Richmond cops accused of ‘tubing’ security guard

2012-01-20 00:00

ALLEGATIONS of intimidation and assault have been levelled against the Richmond police after an early morning raid on Wednesday morning left a security guard severely beaten.

Mzothule Shange, who works for a security company, was on guard duty when four police vehicles arrived and detained him over an illegal firearm charge.

“They then went with me to my girlfriend’s house and after carrying out a comprehensive search, did not find what they were looking for,” said Shange.

Police then went to his house where they forcefully entered the property and again carried out another search where they didn’t find a firearm. Shange lives on the property of a well-known elderly Richmond resident with a number of other people who work for the property owner.
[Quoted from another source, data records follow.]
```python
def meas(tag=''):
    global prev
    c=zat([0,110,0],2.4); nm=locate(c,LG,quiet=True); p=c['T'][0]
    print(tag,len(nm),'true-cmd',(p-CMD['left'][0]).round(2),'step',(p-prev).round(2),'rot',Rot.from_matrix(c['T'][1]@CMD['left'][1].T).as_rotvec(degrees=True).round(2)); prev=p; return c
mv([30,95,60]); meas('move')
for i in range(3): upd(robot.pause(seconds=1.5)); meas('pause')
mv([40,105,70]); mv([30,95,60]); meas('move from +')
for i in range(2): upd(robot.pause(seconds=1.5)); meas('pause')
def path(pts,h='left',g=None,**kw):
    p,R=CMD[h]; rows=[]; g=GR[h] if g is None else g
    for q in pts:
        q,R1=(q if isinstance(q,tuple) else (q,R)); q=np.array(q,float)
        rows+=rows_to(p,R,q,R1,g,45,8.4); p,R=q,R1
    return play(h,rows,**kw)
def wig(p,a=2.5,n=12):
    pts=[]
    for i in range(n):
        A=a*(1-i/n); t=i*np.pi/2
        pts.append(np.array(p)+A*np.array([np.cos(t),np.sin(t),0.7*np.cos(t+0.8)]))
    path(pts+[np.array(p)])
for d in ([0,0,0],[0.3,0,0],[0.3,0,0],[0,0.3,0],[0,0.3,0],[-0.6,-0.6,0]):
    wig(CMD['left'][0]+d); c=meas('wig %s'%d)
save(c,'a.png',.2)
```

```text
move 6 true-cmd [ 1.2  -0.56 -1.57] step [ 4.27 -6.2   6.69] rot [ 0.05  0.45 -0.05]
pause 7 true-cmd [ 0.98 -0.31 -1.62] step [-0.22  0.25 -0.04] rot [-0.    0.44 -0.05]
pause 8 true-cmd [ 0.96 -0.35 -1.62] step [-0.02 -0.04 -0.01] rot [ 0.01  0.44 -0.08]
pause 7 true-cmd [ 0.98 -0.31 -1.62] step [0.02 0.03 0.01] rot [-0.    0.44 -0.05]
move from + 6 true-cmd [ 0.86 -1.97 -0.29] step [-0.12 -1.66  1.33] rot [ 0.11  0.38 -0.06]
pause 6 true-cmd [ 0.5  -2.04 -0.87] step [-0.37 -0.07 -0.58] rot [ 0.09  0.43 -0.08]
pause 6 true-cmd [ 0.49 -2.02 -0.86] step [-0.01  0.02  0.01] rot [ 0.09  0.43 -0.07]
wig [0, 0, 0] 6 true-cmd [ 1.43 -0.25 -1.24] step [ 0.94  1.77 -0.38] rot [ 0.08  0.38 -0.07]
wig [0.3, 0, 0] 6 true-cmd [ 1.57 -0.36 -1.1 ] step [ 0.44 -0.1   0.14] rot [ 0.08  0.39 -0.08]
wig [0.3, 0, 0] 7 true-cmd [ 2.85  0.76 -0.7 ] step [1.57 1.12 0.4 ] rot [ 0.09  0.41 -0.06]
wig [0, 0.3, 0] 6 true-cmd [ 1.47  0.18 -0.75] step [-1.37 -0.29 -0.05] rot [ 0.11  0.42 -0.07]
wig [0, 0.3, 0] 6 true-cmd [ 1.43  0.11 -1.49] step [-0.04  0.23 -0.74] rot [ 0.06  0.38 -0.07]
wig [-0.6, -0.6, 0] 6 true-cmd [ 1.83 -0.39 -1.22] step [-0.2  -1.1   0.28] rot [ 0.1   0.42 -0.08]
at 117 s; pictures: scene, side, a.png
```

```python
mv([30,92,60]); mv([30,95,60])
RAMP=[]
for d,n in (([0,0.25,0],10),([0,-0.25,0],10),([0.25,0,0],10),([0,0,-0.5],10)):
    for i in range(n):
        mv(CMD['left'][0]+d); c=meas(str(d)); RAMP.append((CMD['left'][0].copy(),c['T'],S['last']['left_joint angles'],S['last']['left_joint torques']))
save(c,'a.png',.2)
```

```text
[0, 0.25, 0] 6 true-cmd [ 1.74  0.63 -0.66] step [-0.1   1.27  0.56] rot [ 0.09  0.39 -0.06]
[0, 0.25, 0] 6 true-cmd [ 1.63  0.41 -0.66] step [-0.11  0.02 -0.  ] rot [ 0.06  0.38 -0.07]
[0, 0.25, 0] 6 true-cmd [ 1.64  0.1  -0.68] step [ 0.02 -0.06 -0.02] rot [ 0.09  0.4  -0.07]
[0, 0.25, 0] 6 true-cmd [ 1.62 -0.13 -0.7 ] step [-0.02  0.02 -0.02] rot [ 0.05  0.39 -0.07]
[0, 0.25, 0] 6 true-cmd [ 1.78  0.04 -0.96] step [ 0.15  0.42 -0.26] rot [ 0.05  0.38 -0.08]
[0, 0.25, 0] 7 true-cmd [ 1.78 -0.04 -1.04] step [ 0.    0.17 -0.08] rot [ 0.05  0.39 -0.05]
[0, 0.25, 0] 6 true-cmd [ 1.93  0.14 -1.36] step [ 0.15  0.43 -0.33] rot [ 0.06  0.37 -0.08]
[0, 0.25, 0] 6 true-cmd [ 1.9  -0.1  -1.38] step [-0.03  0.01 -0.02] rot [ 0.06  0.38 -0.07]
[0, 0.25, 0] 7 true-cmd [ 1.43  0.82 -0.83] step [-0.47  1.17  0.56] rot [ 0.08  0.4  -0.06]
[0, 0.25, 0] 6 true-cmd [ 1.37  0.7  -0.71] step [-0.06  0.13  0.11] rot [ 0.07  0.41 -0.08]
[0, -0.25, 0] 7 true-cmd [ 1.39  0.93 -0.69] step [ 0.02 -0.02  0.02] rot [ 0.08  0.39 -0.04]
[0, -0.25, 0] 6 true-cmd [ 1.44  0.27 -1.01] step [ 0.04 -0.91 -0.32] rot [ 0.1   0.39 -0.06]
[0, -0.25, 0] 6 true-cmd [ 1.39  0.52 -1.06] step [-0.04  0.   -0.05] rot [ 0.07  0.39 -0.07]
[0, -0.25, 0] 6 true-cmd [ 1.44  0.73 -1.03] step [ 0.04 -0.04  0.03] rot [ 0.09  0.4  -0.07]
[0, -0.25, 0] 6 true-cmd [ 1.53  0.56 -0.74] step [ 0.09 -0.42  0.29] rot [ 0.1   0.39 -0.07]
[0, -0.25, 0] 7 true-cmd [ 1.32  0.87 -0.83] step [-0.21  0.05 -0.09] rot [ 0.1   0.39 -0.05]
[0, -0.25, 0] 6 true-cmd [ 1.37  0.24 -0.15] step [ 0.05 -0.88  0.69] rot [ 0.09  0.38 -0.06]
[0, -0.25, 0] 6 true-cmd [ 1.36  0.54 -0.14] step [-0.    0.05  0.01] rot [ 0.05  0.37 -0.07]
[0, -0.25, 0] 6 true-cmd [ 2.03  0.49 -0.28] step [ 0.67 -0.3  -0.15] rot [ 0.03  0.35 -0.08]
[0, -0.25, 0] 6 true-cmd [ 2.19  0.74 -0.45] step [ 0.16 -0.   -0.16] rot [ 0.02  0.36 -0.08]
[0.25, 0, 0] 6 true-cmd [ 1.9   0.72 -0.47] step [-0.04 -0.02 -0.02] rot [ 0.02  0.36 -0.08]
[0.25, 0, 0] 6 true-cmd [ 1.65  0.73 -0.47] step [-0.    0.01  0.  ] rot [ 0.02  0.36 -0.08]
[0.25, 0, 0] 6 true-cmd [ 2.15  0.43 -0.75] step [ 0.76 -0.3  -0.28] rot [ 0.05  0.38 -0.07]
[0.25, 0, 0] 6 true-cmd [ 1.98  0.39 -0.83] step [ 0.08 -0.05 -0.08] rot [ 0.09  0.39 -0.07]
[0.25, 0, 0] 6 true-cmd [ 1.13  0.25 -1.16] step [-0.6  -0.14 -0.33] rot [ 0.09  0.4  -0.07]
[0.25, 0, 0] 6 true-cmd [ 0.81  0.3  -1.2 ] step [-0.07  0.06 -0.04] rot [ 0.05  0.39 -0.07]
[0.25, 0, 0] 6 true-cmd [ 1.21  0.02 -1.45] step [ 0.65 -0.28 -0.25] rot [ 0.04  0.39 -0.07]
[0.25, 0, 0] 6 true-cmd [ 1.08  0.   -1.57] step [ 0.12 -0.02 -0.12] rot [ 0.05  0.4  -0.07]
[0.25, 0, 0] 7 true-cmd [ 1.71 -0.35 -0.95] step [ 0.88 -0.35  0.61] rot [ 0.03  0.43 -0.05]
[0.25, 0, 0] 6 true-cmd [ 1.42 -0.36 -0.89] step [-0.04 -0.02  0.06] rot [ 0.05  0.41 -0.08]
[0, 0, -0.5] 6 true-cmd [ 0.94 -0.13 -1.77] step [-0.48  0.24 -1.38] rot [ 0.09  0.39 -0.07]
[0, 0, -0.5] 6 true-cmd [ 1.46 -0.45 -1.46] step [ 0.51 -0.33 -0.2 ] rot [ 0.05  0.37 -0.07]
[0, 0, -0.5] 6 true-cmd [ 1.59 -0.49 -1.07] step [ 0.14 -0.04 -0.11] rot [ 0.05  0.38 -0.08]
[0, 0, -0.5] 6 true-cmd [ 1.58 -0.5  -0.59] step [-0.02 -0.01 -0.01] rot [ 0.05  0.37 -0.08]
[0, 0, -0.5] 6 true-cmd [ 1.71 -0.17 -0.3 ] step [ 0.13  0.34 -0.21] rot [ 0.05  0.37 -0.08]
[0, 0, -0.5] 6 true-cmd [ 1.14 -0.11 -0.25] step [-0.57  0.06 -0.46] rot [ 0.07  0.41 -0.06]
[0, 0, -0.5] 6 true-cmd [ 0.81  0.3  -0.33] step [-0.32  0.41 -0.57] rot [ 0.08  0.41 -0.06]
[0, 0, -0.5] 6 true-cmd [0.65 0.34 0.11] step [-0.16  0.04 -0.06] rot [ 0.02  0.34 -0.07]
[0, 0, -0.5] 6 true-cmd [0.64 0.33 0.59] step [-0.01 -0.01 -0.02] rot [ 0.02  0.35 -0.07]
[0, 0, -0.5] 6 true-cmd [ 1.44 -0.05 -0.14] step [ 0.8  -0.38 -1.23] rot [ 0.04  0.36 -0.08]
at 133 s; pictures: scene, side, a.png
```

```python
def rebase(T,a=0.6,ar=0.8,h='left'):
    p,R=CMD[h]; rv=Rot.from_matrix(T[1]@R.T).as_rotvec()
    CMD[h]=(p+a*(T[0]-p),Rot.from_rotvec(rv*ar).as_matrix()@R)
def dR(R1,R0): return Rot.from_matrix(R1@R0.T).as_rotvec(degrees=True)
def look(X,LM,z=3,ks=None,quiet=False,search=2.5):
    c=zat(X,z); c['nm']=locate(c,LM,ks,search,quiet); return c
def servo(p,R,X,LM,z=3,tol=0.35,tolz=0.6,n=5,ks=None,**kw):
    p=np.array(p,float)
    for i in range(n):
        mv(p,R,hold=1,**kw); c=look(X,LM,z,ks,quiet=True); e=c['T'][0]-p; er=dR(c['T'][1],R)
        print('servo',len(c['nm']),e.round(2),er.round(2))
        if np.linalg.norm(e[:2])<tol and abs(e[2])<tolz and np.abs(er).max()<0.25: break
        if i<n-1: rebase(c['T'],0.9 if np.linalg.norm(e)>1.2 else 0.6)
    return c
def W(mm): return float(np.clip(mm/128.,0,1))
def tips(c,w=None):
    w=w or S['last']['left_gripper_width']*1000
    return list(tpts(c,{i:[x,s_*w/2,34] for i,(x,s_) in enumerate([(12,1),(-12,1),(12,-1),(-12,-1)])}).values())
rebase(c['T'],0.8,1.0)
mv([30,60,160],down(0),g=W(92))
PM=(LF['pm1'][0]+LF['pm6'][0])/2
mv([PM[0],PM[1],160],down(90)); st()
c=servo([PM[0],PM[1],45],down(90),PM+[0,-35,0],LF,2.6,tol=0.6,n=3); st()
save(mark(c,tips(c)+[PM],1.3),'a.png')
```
These people asked the police, who are known to them, why he was being detained.

Shange’s employer, who asked not to be named, told The Witness that events then took an ugly turn.

After the two unproductive searches, the police took Shange into the Inhlazuka Forest where they allegedly severely assaulted him and intimidated him, tactics similar to those used during apartheid days, said the employer.

“From what he told me they did to him, it was clear that the police used an intimidation technique called tubing on Shange.

“This is when you take a device and put it over the victims head to suffocate them.

“Just before the victim passes out they stop the process and continue questioning him.

“We thought this type of intimidation by the law died 18 years ago, yet it is still happening today,” said the employer.

After the forest assault, Shange took the police to his parents’ home under duress, where again they searched the house and did not find the firearm in question.

“After that they took him back to the forest where the assault continued. They used the tubing tactic on him again and then gave him a firearm, told him to run and threatened to shoot him if he didn’t give them the information they wanted. He refused to do this,” said the employer.

Shange was returned to his guard post at about 9 am where his employer took him to the hospital.

He added that when they went to the Richmond Police station to open a case, the officers were unhelpful and initially refused to open a case, verbally abusing the employer.

“It was only after we lodged a complaint at the Independent Complaints Directorate [ICD] that Richmond police were helpful.

“After an officer from ICD phoned the station, they opened a case,” said Du Plessis. Police spokesperson Lieutenant Joey Jeevan said the matter was under investigation.

“The SAPS in Richmond is investigating a case of common assault.

“These are serious allegations against members of the South African Police Services and will have to be substantiated and thoroughly investigated.

“On completion of the investigation the members responsible will be charged both criminally and departmentally,” said Jeevan.